Ogólnie mówiąc - książka dobra, ale nie rzuciła mnie na kolana i nie będę do niej wracać.
"Więzień Nieba" Carlos Ruiz Zafon
"Rok 1957. Interesy rodzinnej księgarni Sempere i Synowie idą tak marnie jak nigdy dotąd. Daniel Sempere, bohater Cienia wiatru, wiedzie stateczny żywot jako mąż pięknej Bei i ojciec małego Juliana. Następny w kolejce do porzucenia stanu kawalerskiego jest przyjaciel Daniela, Fermín Romero de Torres, osobnik tyleż barwny, co zagadkowy: jego dawne losy wciąż pozostają owiane mgłą tajemnicy. Ni stąd, ni zowąd przeszłość Fermina puka do drzwi księgarni pod postacią pewnego odrażającego starucha. Daniel od dawna podejrzewał, że skoro przyjaciel nie chce mu opowiedzieć swej historii, to musi mieć ważny powód. Ale gdy Fermín wreszcie zdecyduje się wyjawić mroczne fakty, Daniel dowie się "rzeczy, o których Barcelona wolałaby zapomnieć". Jednak niepogrzebane upiory przeszłości nie dadzą się tak łatwo wymazać z pamięci. Daniel coraz lepiej rozumie, że będzie musiał się z nimi zmierzyć. I choć zakończenie powieści wydaje się ze wszech miar pomyślne, to Ruiz Zafón mówi nam wprost, że "prawdziwa Historia jeszcze się nie skończyła. Dopiero się zaczęła"."

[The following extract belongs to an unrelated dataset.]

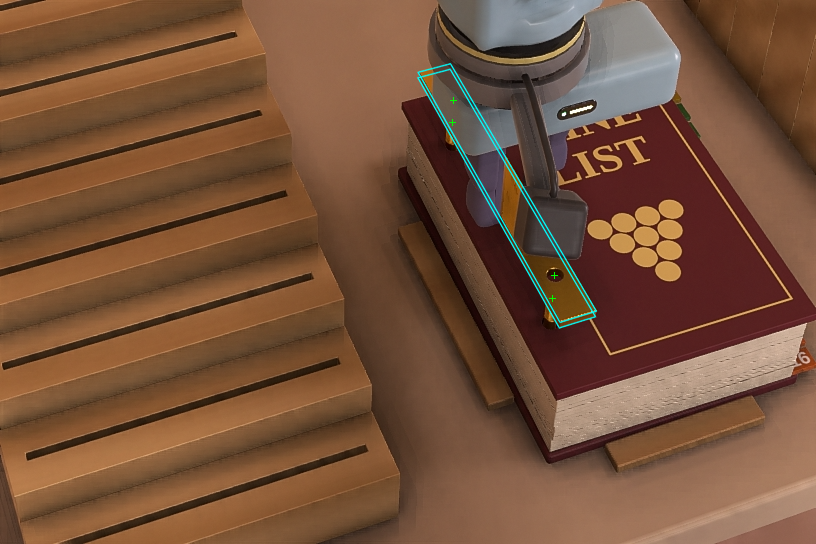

Od razu, gdy zabrałam się za czytanie, przypomniałam sobie, za co kocham Zafona - za magię w jego powieściach, niesamowity klimat i za język, który u kogoś innego mógłby być zwykłą grafomanią - u Zafona jest po prostu pięknie!

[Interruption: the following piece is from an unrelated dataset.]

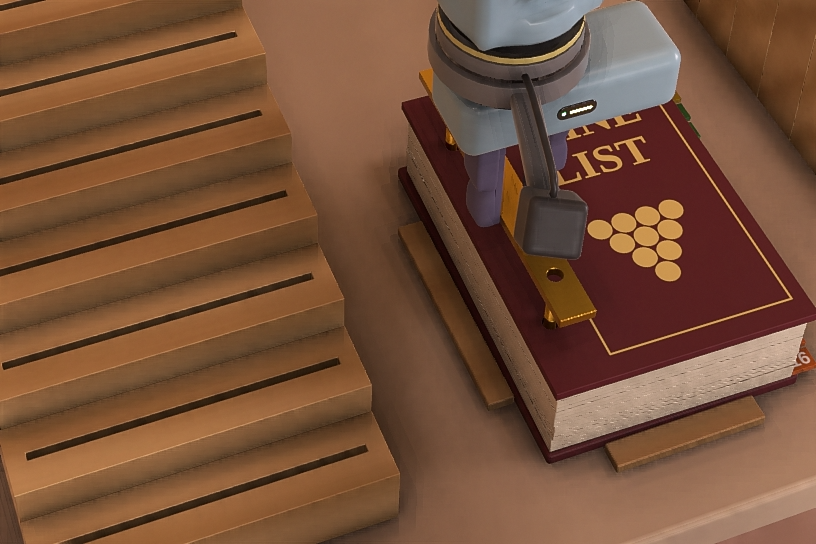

Książkę przeczytałam bardzo szybkom, wciągnęła mnie niesamowicie, jak i dwa poprzednie tomy. Czytałam je już jakiś czas temu i chwilę mi zajęło poprzypominanie sobie kto jest kim, ale myślę, że spokojnie może to przeczytać też osoba, która wcześniej nic z Zafonem nie miała wspólnego.
To, co mogę zarzucić tej powieści to to, że kończy się zbyt szybko. Wszystko się wyjaśnia w krótkim czasie i czytelnik ma straszny niedosyt, gdy dociera do ostatniej strony...
"Luna" J. R. Rain
"Kim jest ta kobieta? Matką, żoną, prywatnym detektywem – oraz wampirem. Przed sześcioma laty Samantha Moon, pracownica federalnego urzędu, była idealną żoną i matką, mieszkała na przedmieściu i woziła dzieci na treningi. Lecz jedno niespodziewane, nieprawdopodobne wydarzenie – atak wampira – zmieniło jej życie na zawsze. A „zawsze” to bardzo długo dla kogoś, kto nie może umrzeć…"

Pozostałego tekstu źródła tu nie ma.